Seven years ago, Jason Crawford, PhD, Maxine F. Singer ’57 PhD Associate Professor of Chemistry and Microbial Pathogenesis, began chasing a ghost—a bacterial toxin named colibactin. He was looking for its molecular structure. He could detect bits of it, but never enough to form an entire likeness. Four years into the hunt he asked Seth Herzon, PhD, Milton Harris ’29 PhD Professor of Chemistry, to join him.
Three years later the chemists still had only a partial identity. Yale’s cutting-edge mass spectrometry machines had captured faint traces of colibactin’s phantom molecule. Then came a eureka moment: the final clue that allowed them to not only describe colibactin, but also to make a synthetic doppelganger of it. Their discoveries were published last in September 2019 in the journal Science.

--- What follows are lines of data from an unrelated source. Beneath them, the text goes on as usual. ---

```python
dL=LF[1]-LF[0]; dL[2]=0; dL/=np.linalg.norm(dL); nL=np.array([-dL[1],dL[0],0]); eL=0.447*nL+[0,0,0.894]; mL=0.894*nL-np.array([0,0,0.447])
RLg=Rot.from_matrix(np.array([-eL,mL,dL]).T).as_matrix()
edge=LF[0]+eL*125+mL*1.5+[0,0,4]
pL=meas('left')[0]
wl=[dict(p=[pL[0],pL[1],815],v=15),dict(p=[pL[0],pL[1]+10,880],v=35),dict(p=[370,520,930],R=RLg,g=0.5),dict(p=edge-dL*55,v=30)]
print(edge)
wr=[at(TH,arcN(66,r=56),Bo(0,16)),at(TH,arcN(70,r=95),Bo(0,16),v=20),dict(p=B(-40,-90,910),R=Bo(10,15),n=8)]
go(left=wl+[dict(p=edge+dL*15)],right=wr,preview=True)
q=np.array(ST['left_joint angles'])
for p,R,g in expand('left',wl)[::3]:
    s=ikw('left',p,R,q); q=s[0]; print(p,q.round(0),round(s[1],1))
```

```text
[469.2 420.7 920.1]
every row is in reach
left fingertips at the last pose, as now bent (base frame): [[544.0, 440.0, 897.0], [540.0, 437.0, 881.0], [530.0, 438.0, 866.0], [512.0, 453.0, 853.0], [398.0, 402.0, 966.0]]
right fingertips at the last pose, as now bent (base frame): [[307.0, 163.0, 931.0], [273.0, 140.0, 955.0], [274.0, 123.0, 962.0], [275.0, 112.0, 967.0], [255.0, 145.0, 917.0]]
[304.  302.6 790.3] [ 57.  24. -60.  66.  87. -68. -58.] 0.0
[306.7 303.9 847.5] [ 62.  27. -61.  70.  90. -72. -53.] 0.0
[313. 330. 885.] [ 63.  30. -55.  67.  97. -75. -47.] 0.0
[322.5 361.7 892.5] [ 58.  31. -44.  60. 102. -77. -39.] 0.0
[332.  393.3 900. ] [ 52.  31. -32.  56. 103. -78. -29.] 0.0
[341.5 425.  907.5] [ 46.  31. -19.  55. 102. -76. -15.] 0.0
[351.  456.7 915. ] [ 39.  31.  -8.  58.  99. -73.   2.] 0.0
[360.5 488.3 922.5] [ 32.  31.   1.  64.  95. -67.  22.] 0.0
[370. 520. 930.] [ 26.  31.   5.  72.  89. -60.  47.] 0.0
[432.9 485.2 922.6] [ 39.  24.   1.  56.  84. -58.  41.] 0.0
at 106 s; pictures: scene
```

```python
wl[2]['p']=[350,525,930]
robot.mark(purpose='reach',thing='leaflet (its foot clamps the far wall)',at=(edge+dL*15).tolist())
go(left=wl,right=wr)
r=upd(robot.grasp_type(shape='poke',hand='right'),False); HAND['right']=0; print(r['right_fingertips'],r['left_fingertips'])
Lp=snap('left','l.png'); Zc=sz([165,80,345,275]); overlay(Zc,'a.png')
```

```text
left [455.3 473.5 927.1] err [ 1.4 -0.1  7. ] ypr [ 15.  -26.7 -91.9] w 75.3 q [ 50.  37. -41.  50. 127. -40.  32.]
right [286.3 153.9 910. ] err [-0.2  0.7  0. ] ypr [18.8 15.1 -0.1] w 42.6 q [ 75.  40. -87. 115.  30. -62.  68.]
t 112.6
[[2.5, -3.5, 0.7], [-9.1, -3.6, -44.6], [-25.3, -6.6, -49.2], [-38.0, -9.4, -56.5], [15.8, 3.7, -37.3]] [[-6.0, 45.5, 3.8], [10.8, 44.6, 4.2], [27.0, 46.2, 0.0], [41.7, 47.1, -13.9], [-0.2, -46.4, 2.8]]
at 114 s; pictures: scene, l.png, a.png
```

Drs. Crawford and Herzon pursued colibactin so doggedly because it is associated with up to 67 percent of all colon cancers. The correlation has been clear for more than a decade, but despite a motivated amount of competitive research, no one could figure out why. Scientists knew that colibactin was a metabolite produced by a few genotoxic strains of the common gut bacteria Escherichia coli (E. coli), and that it was potent enough to trigger cancer. But the compound is so scant and unstable, that all attempts to pin down its molecular characteristics failed—until the Yale team’s breakthrough.

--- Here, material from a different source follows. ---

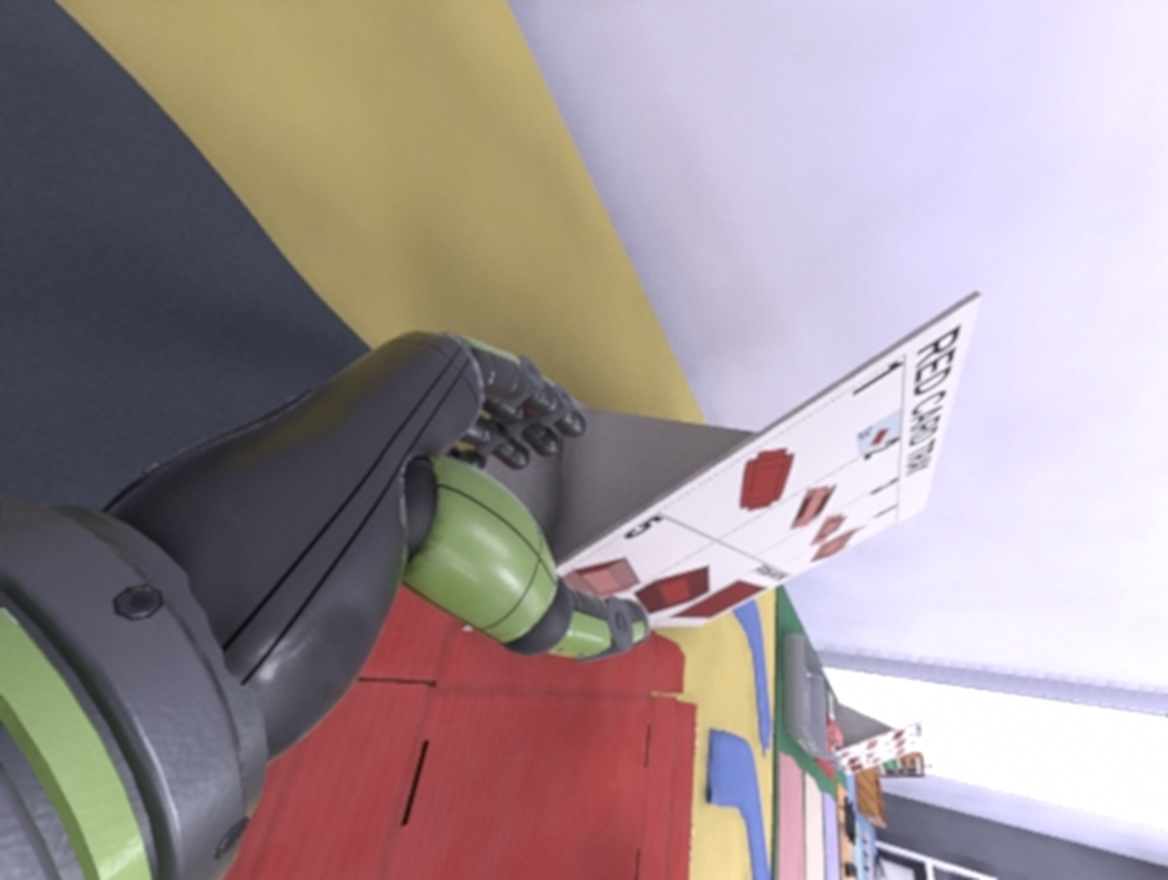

“If you can figure out what colibactin is and how it regulates colon cancer,” explained Dr. Crawford, “then you can start thinking about how to prevent this from happening.”

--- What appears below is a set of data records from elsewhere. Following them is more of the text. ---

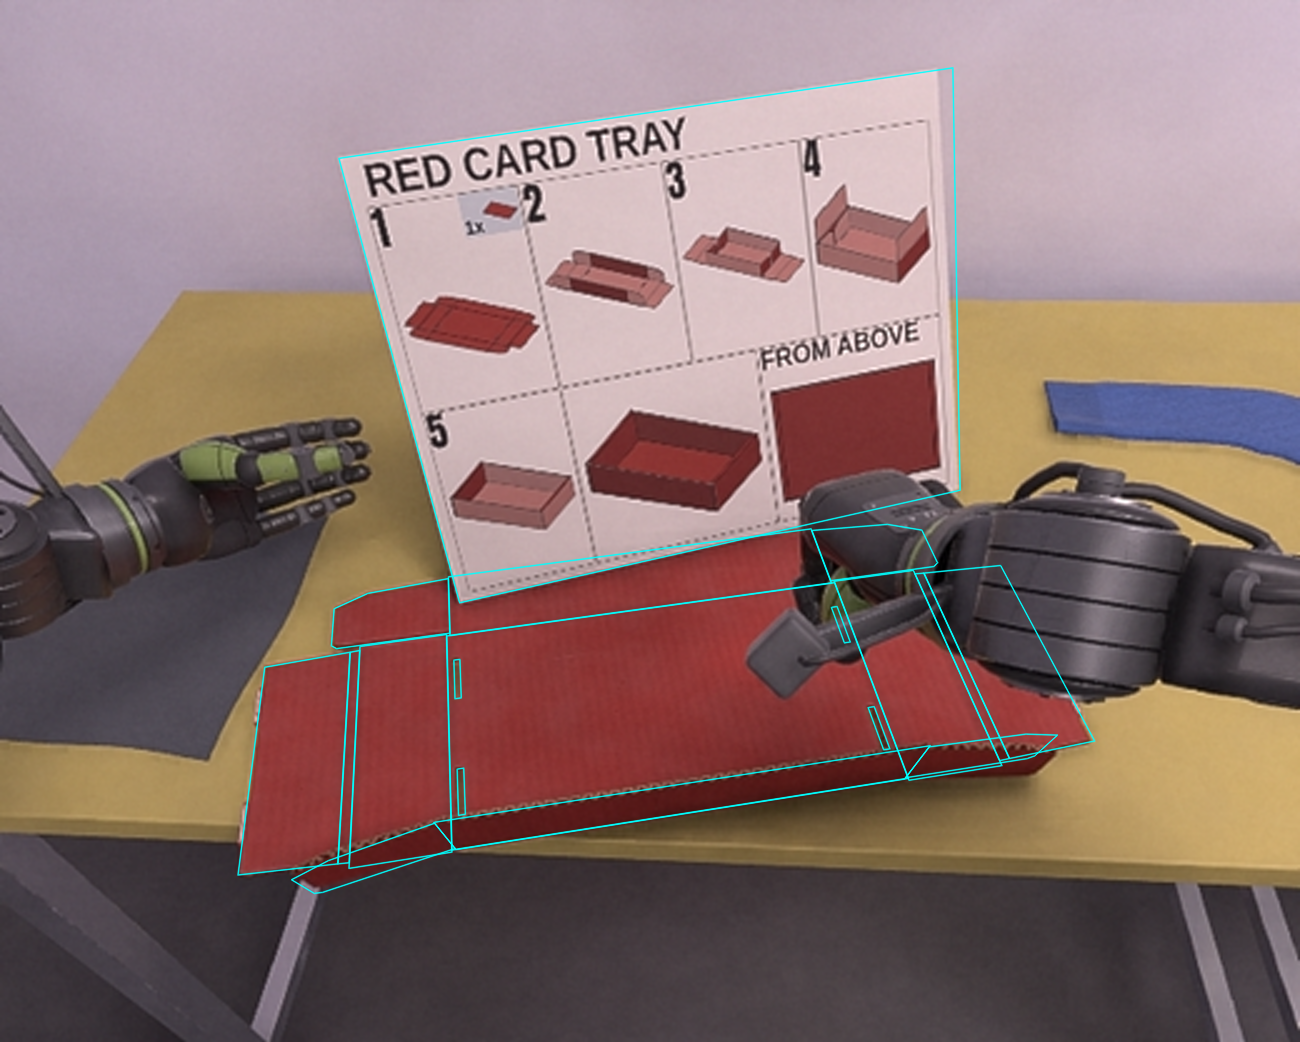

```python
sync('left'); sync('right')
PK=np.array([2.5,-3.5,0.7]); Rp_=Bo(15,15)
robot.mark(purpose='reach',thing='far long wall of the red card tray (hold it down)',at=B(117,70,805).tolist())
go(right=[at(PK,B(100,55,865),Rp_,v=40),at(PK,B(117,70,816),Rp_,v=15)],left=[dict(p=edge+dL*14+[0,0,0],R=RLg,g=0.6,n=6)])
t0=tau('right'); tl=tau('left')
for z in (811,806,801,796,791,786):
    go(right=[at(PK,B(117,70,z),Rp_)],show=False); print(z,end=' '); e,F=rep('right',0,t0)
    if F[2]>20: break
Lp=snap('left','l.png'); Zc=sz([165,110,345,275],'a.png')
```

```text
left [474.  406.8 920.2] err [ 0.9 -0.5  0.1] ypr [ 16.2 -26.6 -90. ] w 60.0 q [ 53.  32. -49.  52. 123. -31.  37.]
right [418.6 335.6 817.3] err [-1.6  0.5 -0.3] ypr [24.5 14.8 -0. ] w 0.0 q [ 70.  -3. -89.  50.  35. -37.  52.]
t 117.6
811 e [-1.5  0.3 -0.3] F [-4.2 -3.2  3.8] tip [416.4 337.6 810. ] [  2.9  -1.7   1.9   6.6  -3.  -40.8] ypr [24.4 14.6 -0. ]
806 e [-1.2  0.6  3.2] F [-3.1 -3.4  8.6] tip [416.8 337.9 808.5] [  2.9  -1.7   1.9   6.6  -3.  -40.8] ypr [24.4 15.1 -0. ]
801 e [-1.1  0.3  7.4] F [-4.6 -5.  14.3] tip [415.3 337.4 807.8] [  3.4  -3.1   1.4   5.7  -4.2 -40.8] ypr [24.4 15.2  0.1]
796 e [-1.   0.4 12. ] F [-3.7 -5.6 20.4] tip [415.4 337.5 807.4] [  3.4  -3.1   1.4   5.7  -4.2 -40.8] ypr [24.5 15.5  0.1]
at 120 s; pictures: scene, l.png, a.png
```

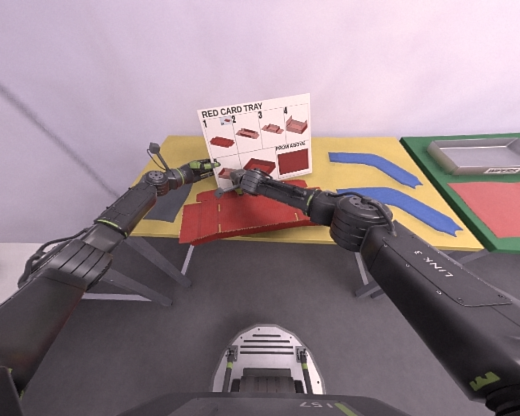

To start, Dr. Crawford’s lab completed a metabolic analysis of ~40,000 molecules associated with the colibactin producer, eventually isolating and mapping more than 100 associated with the colibactin pathway. Then they stalled.
In 2015, Dr. Crawford mentioned to Dr. Herzon that he was working on a molecule that he couldn’t isolate. Dr. Herzon, a synthetic chemist, said his lab probably could make a synthetic version in a couple of months. They began, as usual, with biomimetics, mimicking how nature might assemble the molecule. That process took them through “biosynthetic intermediaries” that revealed the chemical reactions that occur before colibactin becomes colibactin.
“We made the biosynthetic precursor, precolibactin, that some people had been studying and showed that that precursor transforms into a bunch of things that had been overlooked in the literature,” said Dr. Herzon. “Building on the parts of colibactin that were well established, we began to make more complex fragments that we hypothesized might be generated. Those structures turned out to be extraordinarily potent genotoxins.”
That excited the chemists, momentarily. Then they reached an impasse. They couldn’t isolate the complete genotoxins from the bacteria. “By 2018,” said Dr. Herzon, “I was thinking about making a graceful exit.”
That was a magic moment. It took seven years to get there. We quickly went from not having a clue to knowing almost everything about the entire mechanism, because we could mine seven years of data.
Dr. Jason Crawford
Then, in early 2018 another group of researchers cultured the bacteria that make colibactin, added DNA, and re-isolated the DNA. They found that the DNA now had an interstrand crosslink. This news reanimated the chemists. This synthetic compound, which Drs. Crawford and Herzon describe as containing two “warheads,” was not colibactin itself, but behaved like the natural molecule. They hypothesized Dark Chemical Matter and Colon Cancer that colibactin itself was stuck in the crosslink.
“We decided to use the DNA as a hook to fish out colibactin,” explained Dr. Crawford.
Dr. Herzon asked one of his graduate students, Mengzhao (Lucy) Xue, to see if she could dig the molecule out of the crosslink and isolate it. Xue crosslinked DNA with the bacteria, then used enzymes to gnaw down the DNA until all that remained were the two DNA bases and the molecule that had reacted with them. Using extremely powerful mass spectrometry and isotope labeling, Xue eventually found the molecule’s mass.
“That was the bit of data we needed,” said Dr. Herzon. “It was the most exciting scientific moment of my career.” This data allowed them to predict a structure for colibactin, and then chemically synthesize it. “That was a magic moment,” agreed Dr. Crawford. “It took seven years to get there. We quickly went from not having a clue to knowing almost everything about the entire mechanism, because we could mine seven years of data.”
Dr. Crawford is developing an antibiotic that selectively removes colibactin-producing bacteria from the intestinal tract, with the goal of preventing colon cancer. Dr. Herzon hopes to repurpose colibactin as targeted chemotherapy.
“There is probably a world of metabolites out there that are biologically significant and relevant to human health but that pass completely undetected by existing methods. We refer to it as, ‘Dark Chemical Matter.’ You can’t detect it, but it’s there and it probably matters a lot.” Looking forward, the researchers are trying to develop approaches to reveal the structures and function of this dark chemical matter.